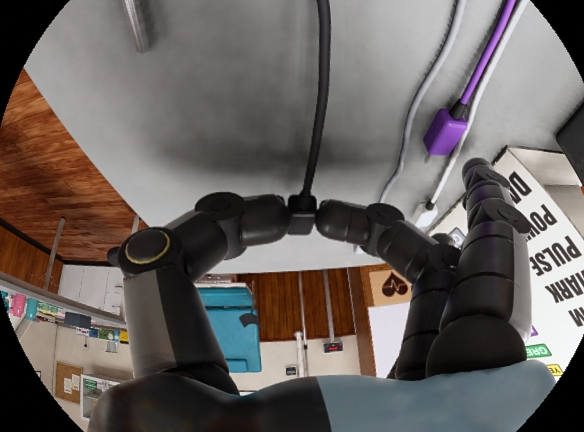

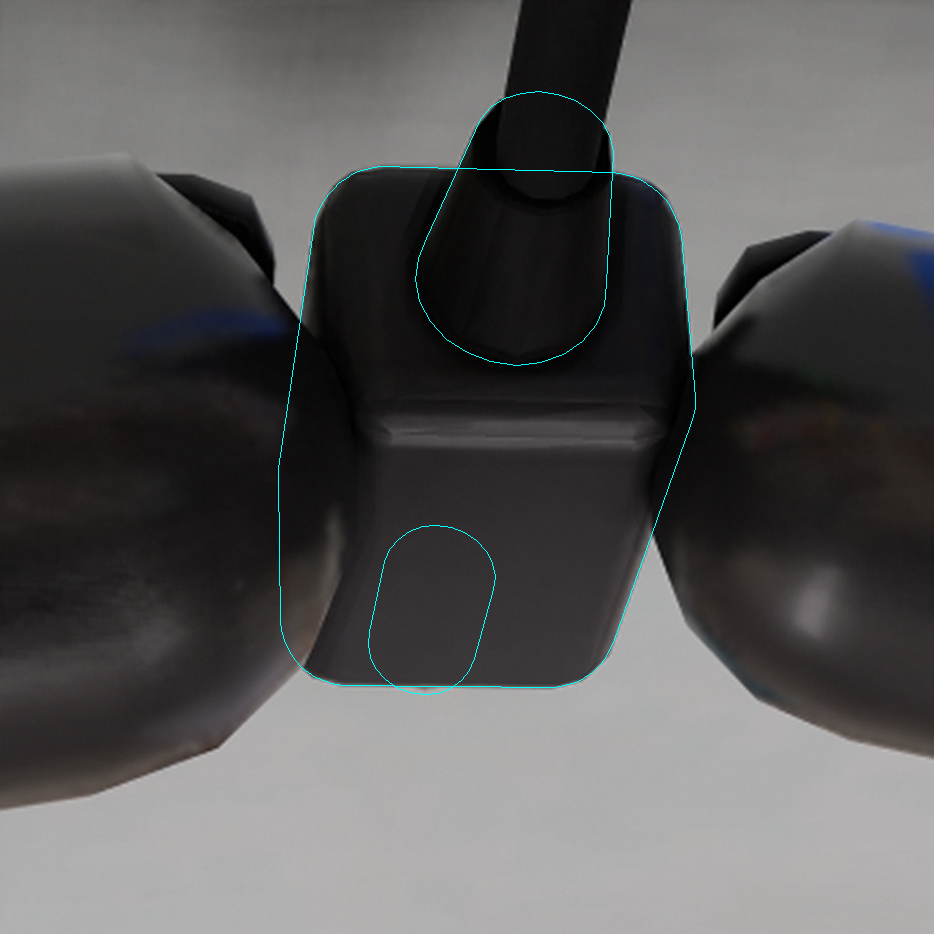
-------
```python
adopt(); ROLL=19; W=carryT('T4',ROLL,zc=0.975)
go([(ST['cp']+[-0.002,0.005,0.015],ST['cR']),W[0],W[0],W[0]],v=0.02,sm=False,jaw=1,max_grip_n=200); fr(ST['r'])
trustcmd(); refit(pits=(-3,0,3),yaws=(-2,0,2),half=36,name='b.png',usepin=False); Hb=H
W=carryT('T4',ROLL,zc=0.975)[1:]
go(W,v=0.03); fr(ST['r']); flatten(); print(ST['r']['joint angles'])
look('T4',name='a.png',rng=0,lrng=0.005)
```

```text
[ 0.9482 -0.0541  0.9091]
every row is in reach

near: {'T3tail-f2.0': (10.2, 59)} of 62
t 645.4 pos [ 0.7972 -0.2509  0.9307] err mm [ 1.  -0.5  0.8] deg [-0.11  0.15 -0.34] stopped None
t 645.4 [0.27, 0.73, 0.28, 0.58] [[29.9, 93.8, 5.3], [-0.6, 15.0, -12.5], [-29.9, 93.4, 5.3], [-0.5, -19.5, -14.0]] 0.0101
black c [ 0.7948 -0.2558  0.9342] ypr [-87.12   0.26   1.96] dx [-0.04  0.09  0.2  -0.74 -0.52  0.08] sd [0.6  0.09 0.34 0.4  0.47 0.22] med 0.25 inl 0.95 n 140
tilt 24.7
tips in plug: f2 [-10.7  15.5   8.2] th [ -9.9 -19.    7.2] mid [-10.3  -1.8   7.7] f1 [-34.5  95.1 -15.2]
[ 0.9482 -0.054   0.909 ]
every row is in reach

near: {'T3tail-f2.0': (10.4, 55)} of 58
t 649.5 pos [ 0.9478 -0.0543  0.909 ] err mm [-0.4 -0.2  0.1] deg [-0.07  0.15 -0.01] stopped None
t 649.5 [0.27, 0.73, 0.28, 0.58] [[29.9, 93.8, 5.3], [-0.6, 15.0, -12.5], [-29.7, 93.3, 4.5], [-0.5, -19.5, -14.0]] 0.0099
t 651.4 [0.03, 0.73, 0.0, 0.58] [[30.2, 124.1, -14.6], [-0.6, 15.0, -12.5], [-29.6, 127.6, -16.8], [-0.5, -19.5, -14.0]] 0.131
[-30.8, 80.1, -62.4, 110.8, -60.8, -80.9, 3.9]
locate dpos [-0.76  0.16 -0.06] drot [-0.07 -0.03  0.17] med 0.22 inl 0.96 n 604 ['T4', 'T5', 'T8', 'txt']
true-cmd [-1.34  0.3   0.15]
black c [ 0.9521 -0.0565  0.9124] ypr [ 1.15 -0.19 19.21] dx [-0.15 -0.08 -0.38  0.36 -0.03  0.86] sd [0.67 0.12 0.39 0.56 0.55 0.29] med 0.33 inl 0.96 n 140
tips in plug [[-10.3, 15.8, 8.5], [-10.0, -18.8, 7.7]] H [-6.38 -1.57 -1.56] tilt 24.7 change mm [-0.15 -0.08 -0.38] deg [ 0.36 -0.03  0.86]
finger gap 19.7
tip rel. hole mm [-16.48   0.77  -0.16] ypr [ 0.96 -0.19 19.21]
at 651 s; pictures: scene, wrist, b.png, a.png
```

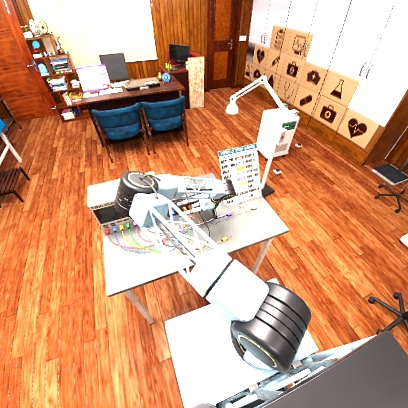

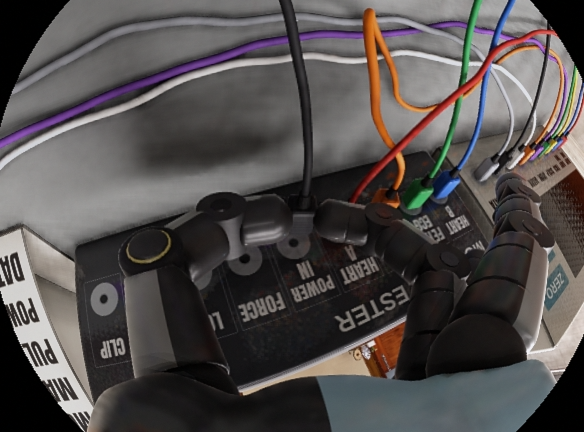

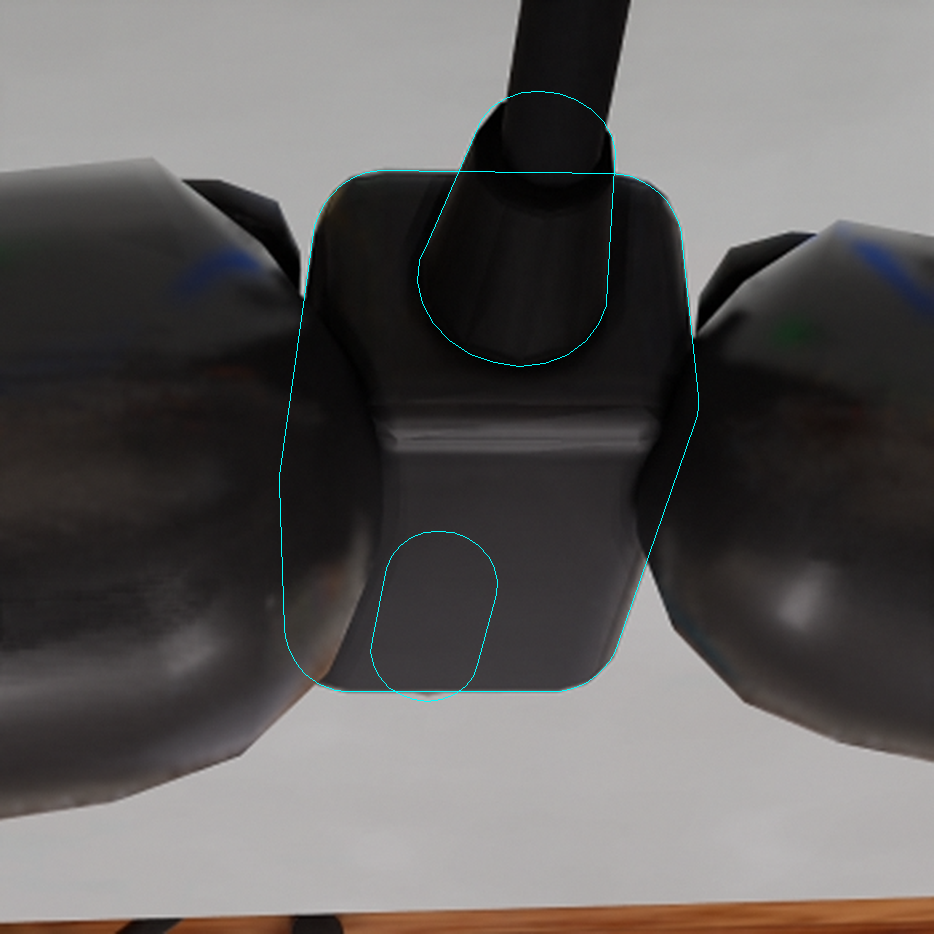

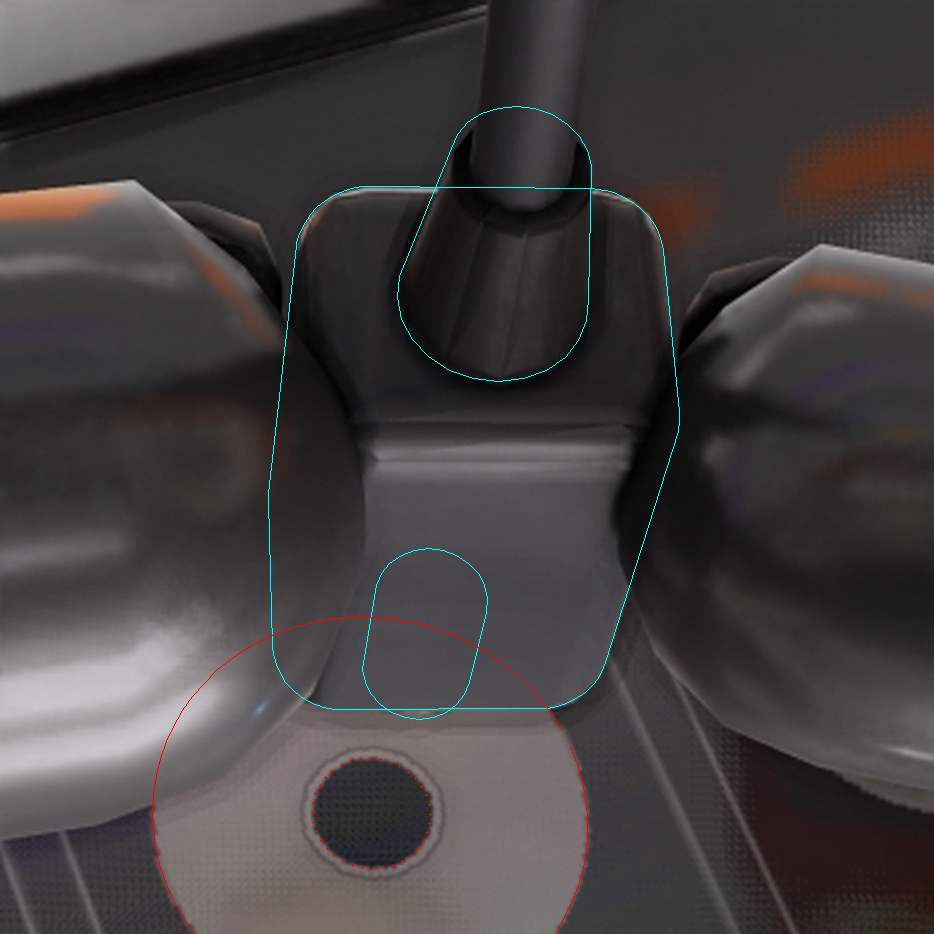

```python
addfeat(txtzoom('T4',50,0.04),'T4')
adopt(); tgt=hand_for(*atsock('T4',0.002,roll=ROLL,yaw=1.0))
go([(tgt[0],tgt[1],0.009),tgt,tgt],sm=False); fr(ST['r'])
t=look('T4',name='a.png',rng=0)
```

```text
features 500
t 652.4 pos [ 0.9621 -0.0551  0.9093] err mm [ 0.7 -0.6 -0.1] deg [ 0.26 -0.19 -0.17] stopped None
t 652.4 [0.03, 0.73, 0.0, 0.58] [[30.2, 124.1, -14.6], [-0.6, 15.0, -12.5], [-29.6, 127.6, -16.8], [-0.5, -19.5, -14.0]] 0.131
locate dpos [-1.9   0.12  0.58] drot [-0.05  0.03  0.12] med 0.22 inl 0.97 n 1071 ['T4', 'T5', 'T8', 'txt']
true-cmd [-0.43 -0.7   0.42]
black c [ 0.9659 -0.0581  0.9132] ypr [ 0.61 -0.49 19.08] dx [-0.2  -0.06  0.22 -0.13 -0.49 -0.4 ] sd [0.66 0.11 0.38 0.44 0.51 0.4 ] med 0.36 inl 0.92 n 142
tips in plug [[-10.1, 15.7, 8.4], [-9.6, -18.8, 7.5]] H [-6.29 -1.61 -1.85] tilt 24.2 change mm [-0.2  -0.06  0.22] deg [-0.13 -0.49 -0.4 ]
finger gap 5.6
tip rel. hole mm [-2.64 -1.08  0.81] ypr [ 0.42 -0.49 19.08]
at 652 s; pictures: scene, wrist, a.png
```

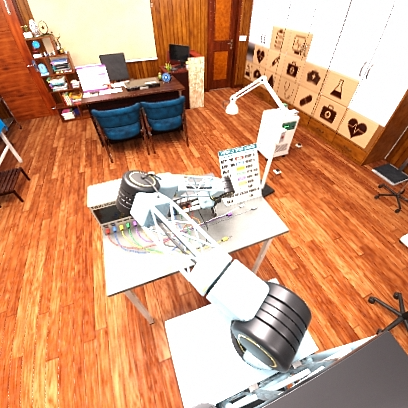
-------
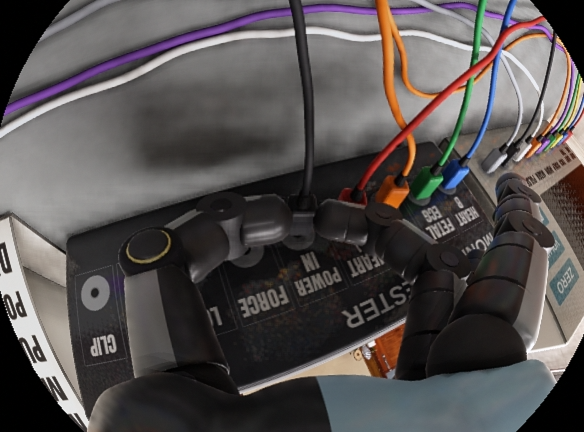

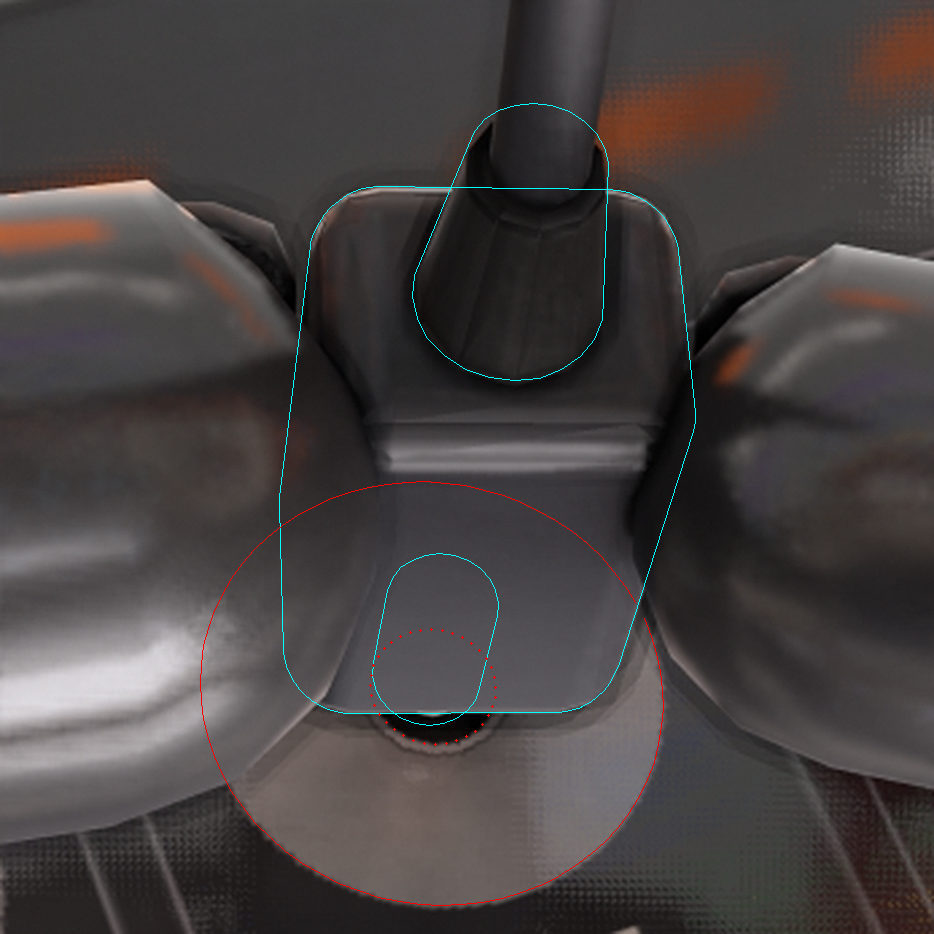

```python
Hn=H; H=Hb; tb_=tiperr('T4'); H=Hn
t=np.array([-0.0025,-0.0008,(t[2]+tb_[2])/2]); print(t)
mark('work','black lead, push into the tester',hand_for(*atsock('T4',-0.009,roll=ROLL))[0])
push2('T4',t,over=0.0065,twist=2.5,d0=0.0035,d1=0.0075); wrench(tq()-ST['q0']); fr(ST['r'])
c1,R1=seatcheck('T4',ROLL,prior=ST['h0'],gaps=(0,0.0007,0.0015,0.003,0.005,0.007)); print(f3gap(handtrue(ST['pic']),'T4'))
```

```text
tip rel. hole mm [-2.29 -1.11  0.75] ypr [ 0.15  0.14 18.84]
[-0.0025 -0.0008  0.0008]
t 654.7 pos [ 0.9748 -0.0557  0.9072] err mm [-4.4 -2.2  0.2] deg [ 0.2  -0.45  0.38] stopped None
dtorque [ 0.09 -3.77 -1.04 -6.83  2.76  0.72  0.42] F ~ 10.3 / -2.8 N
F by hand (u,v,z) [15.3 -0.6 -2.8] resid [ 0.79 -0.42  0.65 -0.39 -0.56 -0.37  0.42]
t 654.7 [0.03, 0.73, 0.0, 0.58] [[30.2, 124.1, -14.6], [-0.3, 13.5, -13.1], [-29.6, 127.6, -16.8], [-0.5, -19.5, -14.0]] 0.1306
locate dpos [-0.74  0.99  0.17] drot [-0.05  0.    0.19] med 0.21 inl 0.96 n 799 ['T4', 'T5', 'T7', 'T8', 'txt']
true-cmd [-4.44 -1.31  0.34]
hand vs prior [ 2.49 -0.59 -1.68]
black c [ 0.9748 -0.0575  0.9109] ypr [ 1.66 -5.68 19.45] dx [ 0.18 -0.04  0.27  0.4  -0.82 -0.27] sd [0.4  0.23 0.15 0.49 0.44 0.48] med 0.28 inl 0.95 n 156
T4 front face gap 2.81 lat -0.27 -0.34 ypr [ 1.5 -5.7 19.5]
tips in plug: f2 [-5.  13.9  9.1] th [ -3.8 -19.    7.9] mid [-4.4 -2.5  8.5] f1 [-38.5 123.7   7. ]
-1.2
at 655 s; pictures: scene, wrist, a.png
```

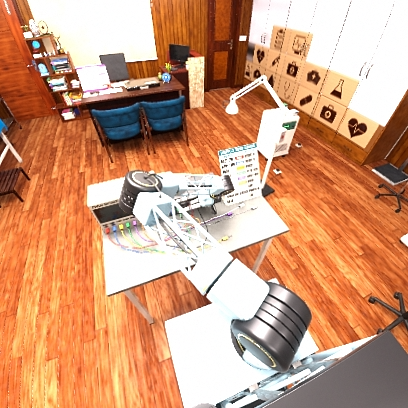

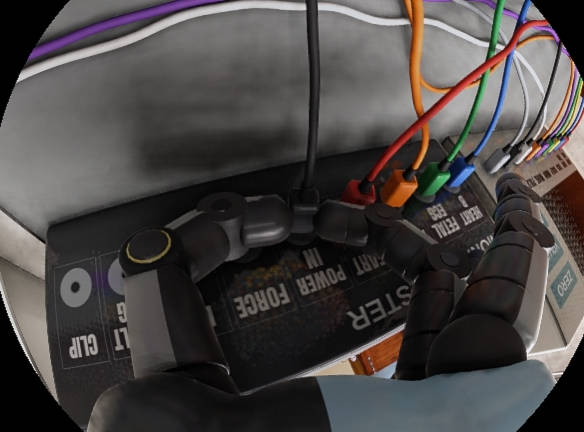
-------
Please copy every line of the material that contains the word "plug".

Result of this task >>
tips in plug: f2 [-10.7  15.5   8.2] th [ -9.9 -19.    7.2] mid [-10.3  -1.8   7.7] f1 [-34.5  95.1 -15.2]
tips in plug [[-10.3, 15.8, 8.5], [-10.0, -18.8, 7.7]] H [-6.38 -1.57 -1.56] tilt 24.7 change mm [-0.15 -0.08 -0.38] deg [ 0.36 -0.03  0.86]
tips in plug [[-10.1, 15.7, 8.4], [-9.6, -18.8, 7.5]] H [-6.29 -1.61 -1.85] tilt 24.2 change mm [-0.2  -0.06  0.22] deg [-0.13 -0.49 -0.4 ]
tips in plug: f2 [-5.  13.9  9.1] th [ -3.8 -19.    7.9] mid [-4.4 -2.5  8.5] f1 [-38.5 123.7   7. ]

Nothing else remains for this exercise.